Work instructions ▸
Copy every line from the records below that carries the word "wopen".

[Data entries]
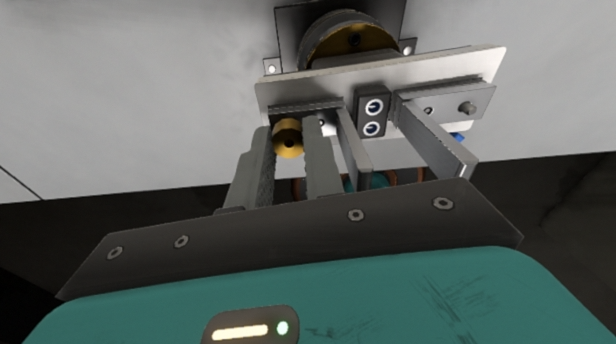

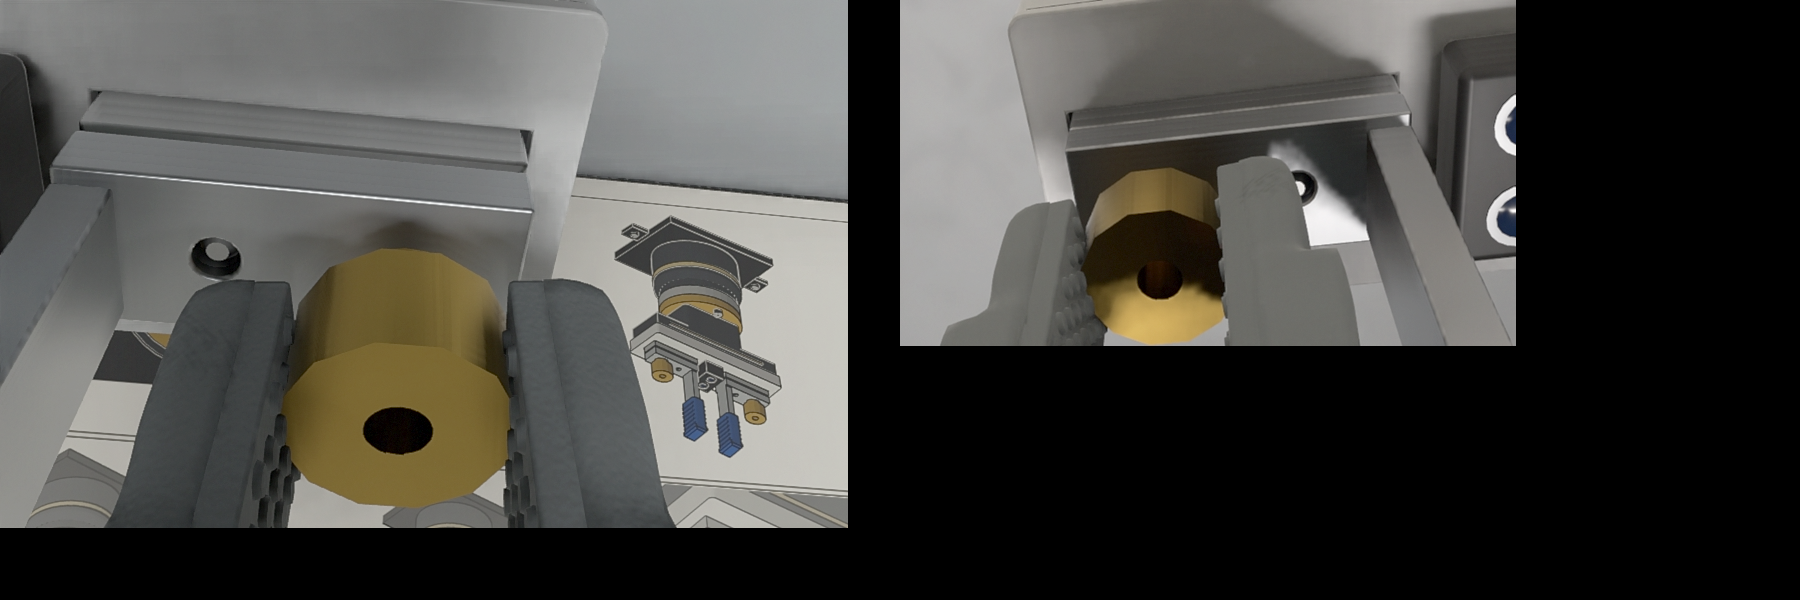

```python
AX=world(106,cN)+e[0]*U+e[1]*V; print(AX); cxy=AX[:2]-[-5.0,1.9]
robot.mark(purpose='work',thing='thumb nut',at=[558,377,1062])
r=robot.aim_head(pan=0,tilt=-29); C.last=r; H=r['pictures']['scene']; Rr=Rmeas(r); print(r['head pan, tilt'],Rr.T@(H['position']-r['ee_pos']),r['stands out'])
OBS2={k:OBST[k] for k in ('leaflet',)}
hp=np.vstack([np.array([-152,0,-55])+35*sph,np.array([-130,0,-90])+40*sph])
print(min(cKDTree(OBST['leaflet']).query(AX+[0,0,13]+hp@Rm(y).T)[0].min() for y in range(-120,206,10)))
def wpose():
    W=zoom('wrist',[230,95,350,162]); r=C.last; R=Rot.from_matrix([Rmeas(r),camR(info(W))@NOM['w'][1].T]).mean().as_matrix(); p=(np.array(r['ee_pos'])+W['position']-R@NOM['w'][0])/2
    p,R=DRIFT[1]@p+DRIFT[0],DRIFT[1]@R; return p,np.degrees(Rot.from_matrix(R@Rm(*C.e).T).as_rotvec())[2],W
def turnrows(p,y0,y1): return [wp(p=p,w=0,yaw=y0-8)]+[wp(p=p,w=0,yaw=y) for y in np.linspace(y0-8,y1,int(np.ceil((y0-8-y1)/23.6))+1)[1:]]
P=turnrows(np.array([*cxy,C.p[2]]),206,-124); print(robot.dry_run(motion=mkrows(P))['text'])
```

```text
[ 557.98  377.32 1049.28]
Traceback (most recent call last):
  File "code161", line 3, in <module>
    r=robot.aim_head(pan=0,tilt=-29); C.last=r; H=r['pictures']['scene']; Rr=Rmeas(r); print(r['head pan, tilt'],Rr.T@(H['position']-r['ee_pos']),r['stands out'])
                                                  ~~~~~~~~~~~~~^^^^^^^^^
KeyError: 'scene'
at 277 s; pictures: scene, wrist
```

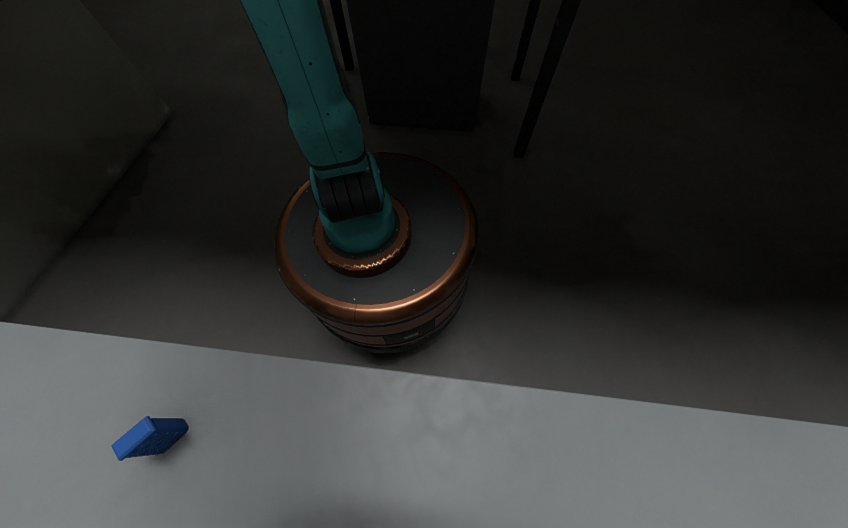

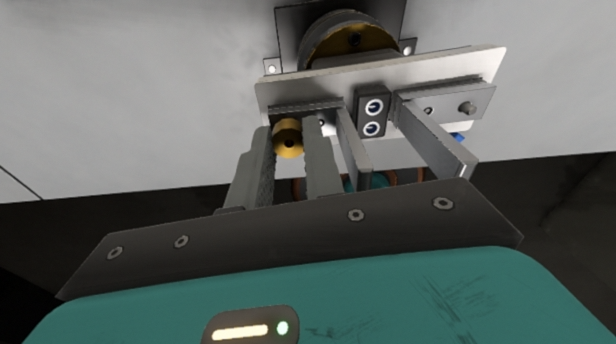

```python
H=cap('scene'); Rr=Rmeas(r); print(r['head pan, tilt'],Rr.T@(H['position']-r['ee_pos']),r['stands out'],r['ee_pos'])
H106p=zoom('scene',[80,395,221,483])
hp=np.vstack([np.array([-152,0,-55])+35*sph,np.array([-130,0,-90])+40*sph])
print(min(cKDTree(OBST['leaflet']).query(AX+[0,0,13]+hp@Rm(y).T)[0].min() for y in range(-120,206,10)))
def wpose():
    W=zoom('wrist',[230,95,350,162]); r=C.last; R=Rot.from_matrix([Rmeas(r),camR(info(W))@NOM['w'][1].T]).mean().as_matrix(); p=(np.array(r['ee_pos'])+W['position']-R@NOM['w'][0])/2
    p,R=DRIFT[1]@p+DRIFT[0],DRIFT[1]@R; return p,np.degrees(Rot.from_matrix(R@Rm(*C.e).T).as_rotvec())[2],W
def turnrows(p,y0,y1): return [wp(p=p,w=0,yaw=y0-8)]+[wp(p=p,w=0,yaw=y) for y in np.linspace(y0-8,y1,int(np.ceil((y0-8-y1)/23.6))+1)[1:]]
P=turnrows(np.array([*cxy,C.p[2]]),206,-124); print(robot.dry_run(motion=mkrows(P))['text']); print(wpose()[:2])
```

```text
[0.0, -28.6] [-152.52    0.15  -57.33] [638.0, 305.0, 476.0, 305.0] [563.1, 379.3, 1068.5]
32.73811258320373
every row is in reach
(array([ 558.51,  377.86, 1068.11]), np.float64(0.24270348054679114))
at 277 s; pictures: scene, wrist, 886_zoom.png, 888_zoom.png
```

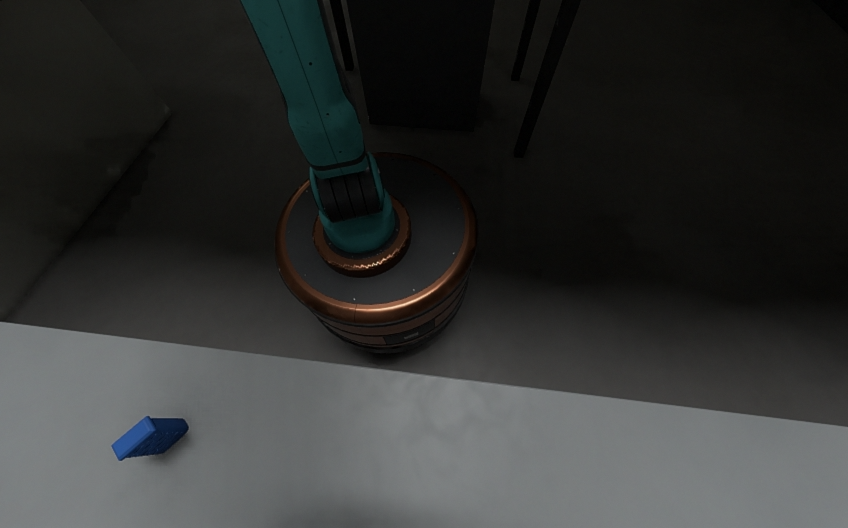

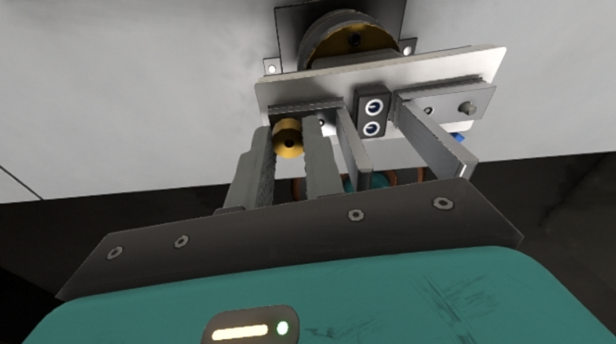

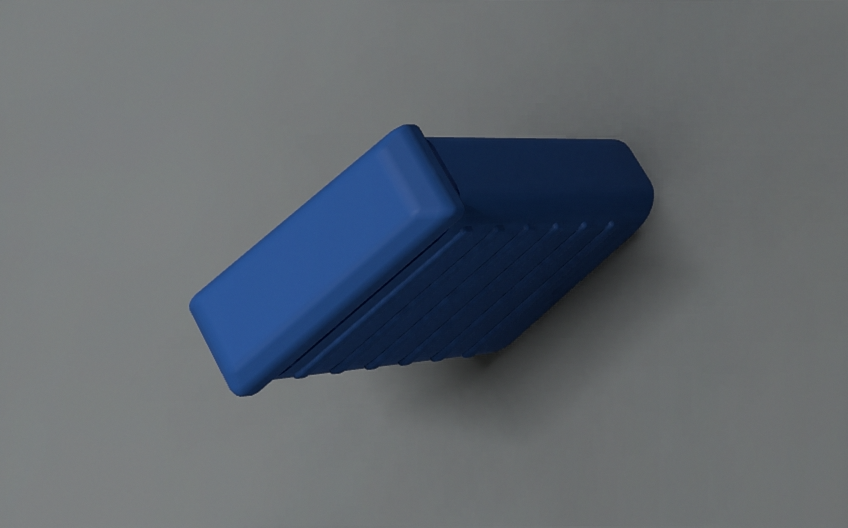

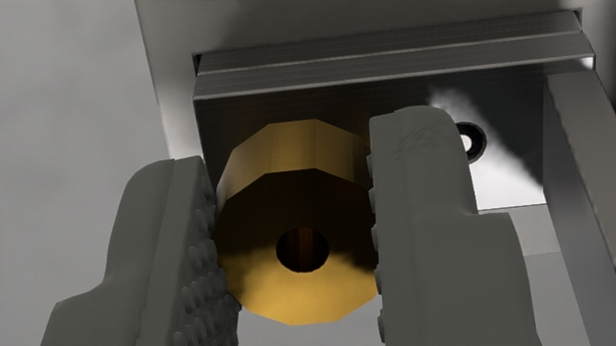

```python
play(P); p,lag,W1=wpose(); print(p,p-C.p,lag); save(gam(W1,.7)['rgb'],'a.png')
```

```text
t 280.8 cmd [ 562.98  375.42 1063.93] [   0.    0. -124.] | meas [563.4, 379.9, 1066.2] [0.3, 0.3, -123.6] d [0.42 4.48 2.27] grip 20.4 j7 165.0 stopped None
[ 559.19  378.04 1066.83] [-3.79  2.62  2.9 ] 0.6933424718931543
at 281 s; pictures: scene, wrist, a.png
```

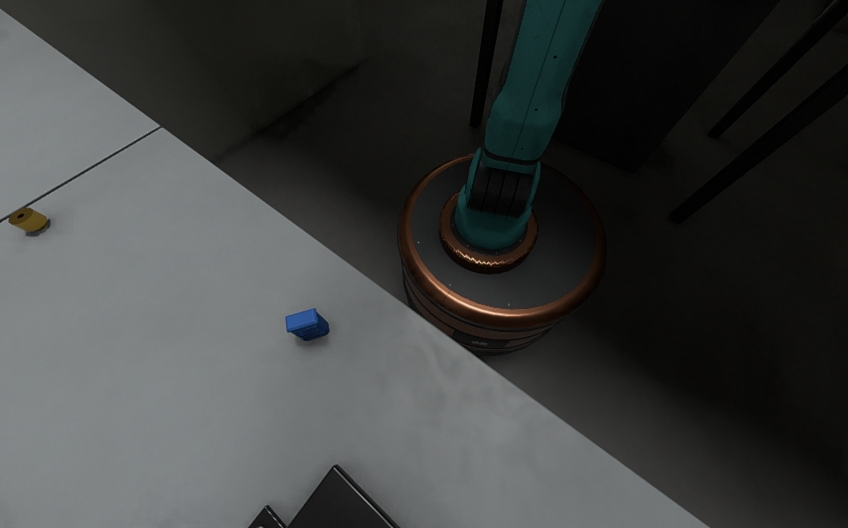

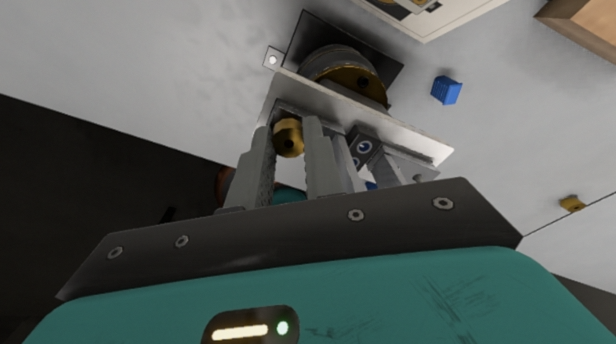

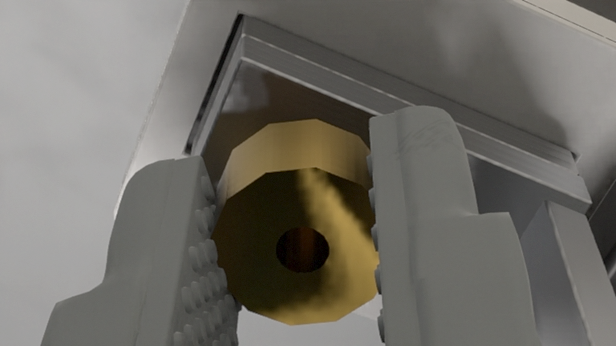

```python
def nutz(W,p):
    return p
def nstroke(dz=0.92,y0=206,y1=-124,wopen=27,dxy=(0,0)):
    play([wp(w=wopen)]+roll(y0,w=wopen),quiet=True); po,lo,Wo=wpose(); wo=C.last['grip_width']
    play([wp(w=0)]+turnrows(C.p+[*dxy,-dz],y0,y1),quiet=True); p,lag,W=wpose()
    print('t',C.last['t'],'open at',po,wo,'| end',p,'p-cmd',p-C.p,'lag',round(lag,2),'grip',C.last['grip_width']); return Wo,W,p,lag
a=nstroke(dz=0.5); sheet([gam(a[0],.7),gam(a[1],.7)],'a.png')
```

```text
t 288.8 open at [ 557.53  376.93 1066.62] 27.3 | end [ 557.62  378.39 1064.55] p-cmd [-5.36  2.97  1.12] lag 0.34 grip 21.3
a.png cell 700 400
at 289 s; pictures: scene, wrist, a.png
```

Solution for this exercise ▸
def nstroke(dz=0.92,y0=206,y1=-124,wopen=27,dxy=(0,0)):
    play([wp(w=wopen)]+roll(y0,w=wopen),quiet=True); po,lo,Wo=wpose(); wo=C.last['grip_width']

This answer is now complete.